Hundreds of thousands of Puerto Ricans risk losing their access to health care in the near future. In Puerto Rico, about 1.4 million or about half of its citizens live in poverty. Accordingly, Medicaid covers approximately 46% of Puerto Rico’s population. However, United States government leaders can and should take actions that would help Puerto Rico escape the Medicaid funding crisis.
Medicaid in Puerto Rico
Because Puerto Rico is a territory, Medicaid funding in Puerto Rico differs greatly from that in the United States. The U.S. government reimburses U.S. states for a specific portion of what they spend on health care for the poor. This reimbursement ranges from 50% to 83%. If the need grows, the federal government’s contribution to states will grow as well. On the other hand, as a territory, Puerto Rico has a cap of 55% reimbursement. Even if the need increases, that cap does not increase. The federal government would reimburse Puerto Rico 83% if it had state status.

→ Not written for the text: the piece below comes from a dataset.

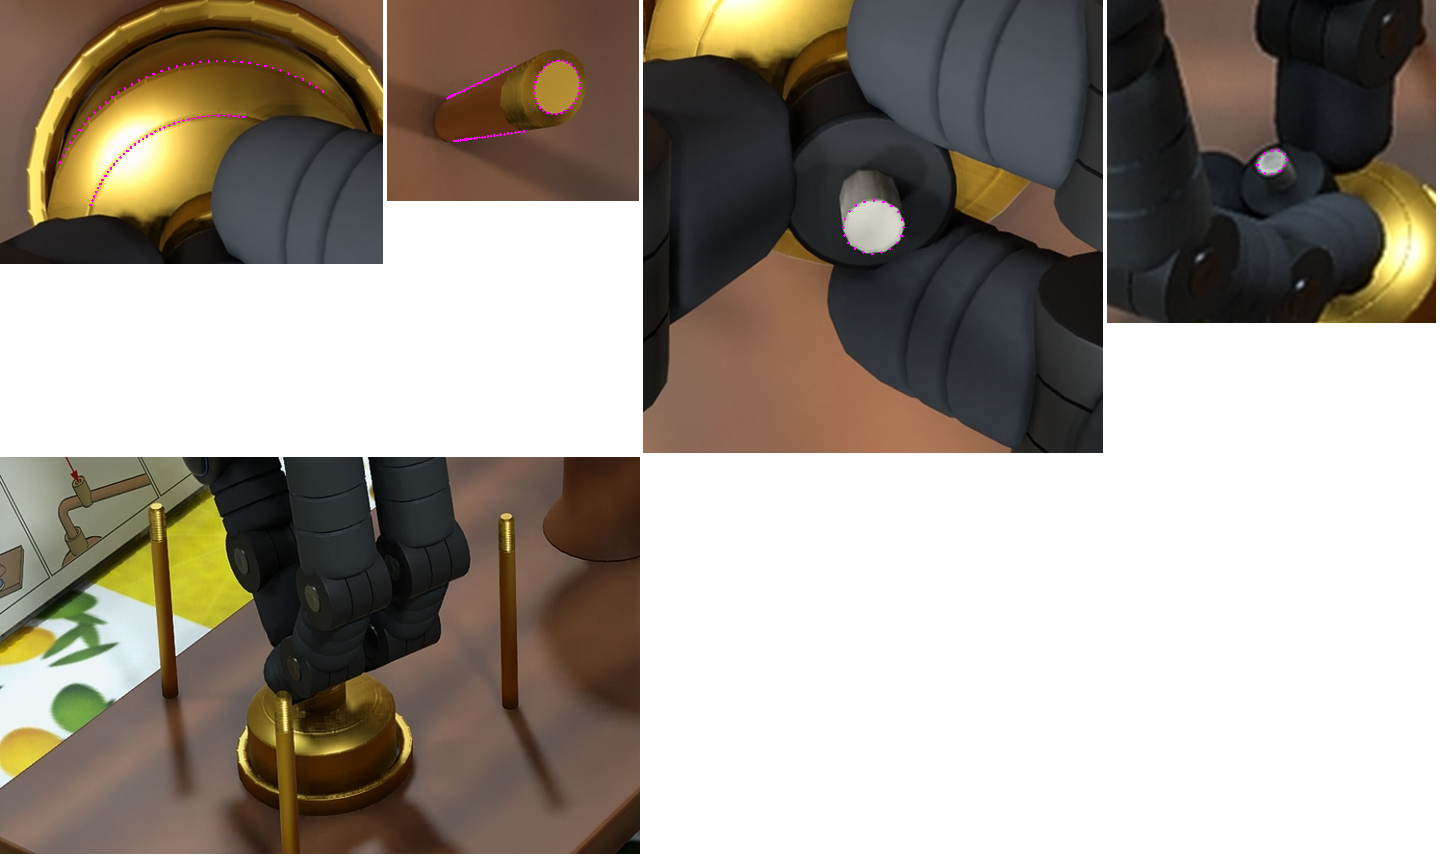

On top of this, starting in 1968, the U.S. federal government capped total dollars to reimburse Puerto Rico for Medicaid expenses. In 2019, government funding only covered 15% of the total cost of Medicaid in Puerto Rico. Due to this, Puerto Rico is experiencing a Medicaid funding crisis.
Inadequate and Unreliable Funds
During the COVID-19 pandemic, Congress provided emergency funding to help Puerto Rico escape the Medicaid funding crisis. Puerto Rico’s Medicaid budget for 2021 is $2.7 billion, which is seven times more than what it would have been if Congress had not granted temporary funding. However, the issue is that this funding is only short-term.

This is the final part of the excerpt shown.